I’d never smoked pot or tried any other illegal drug. I’d waited till my twenty-first birthday to take my first drink and had drunk only a handful of times in the couple years since. I’d yet to acquire a taste for coffee, which wasn’t available at Zendik anyway. Black tea hadn’t helped me sell, the couple times I’d tried it. I had no idea how guarana and ephedra would affect me. But after three grueling selling days, with one more to go, I wasn’t about to refuse a boost. I palmed the prescribed two pills and washed them down with a swig of water from the common jug.
The “on” spell that followed exploded my understanding of on-ness. On Las Olas, it had seemed that I could push my targets to do as I pleased. This time, I felt myself immersed with the throngs in a river of sisterly love, where I could reach anyone—couples, packs, women, good-looking men. Here the nos rolled off me, the yeses enveloped me. The current dissolved my warrior stance, leaving my calling voice, my outstretched hand. My tale of life as a gushing adventure, rushing with wonder and magic. The tale that had lured me to New Orleans via Zendik.
But all tales that compel are true at their core, and the core of my high on Fat Tuesday was agape. I would feel it other times, in other places, at Zendik and beyond. I would sense the pulse of all beings. Swell with the joy of communion. Know myself as one drop in a stream of infinite richness.
What role the drug played, I cannot say. Maybe it propped me upright. Maybe it lifted the burden of time, the worry that I’d plummet before the end of the night. Whatever it did, I gave it no credit. I forgot I’d taken it. I believed I’d leaped into Wulf’s “Infinite Instant, where dwell the Heart and Meaning of Life.” What charge I held, what love I shared, welled from Zendik—the new heart, the true meaning, of my life.

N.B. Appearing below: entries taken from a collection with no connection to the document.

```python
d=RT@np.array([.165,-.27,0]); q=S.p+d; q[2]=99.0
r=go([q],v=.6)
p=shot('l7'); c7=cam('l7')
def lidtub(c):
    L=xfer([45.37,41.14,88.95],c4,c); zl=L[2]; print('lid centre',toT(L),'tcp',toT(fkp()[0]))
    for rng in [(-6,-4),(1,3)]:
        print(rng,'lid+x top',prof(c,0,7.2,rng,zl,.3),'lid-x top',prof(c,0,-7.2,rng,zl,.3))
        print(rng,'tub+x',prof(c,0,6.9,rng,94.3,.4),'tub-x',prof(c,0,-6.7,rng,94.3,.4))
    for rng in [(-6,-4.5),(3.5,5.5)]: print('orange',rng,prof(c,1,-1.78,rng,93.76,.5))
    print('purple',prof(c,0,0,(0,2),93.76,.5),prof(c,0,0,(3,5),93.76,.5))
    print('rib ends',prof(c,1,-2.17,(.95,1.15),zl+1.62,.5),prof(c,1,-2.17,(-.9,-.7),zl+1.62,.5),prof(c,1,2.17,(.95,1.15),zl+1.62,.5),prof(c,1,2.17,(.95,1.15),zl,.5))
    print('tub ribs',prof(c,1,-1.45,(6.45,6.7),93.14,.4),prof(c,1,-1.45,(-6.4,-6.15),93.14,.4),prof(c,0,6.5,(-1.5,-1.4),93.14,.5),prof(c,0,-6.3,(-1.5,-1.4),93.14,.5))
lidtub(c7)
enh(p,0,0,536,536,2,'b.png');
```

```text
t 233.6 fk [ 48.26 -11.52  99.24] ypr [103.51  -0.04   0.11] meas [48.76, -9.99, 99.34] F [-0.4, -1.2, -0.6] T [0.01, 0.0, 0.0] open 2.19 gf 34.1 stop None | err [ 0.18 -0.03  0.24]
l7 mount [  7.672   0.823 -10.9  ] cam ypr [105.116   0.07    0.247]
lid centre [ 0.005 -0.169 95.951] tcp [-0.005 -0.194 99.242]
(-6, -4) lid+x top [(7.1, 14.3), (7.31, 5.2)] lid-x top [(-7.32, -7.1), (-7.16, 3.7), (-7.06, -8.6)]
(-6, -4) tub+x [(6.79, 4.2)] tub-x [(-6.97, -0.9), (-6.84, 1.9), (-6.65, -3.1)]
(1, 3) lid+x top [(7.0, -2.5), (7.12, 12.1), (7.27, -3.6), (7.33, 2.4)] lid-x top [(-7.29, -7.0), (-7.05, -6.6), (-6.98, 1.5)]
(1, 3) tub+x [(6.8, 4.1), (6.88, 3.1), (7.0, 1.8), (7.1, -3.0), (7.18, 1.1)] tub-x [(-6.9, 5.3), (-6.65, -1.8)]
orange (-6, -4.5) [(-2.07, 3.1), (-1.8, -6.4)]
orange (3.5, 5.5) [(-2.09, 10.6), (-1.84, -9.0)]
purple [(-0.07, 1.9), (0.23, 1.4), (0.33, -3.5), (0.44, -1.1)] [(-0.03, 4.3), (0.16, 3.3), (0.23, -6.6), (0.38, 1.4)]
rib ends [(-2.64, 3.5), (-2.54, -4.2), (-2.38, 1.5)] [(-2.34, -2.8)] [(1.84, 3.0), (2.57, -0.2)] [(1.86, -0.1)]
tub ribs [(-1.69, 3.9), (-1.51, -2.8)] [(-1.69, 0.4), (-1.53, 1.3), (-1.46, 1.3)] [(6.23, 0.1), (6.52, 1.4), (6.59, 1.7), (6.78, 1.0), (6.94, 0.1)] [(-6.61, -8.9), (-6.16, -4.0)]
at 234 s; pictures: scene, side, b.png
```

I was still high at midnight, when a fleet of police cars roared in to clear the French Quarter with shrieking sirens and a blinding hail of blue light. By then, dozens of Zendik magazines lay scattered in the slime. Many had given us money out of drunken magnanimity, not thirst for our philosophy. But to me, the sodden litter signaled victory. Saturation. You couldn’t look anywhere, even down, without seeing Zendik. From here, I imagined, our message would travel to realms beyond our ken. It would spread to all continents. We’d crashed—and swayed—the carnival at the crossroads of the world.
Back at our place to stay, all twelve of us piled onto a mound of pillows and sleeping bags to watch The Matrix and revel in our smashing Fat Tuesday crescendo. Most of us had broken four hundred. I’d made four sixty. Both crews together, over six days, had grossed $19,500.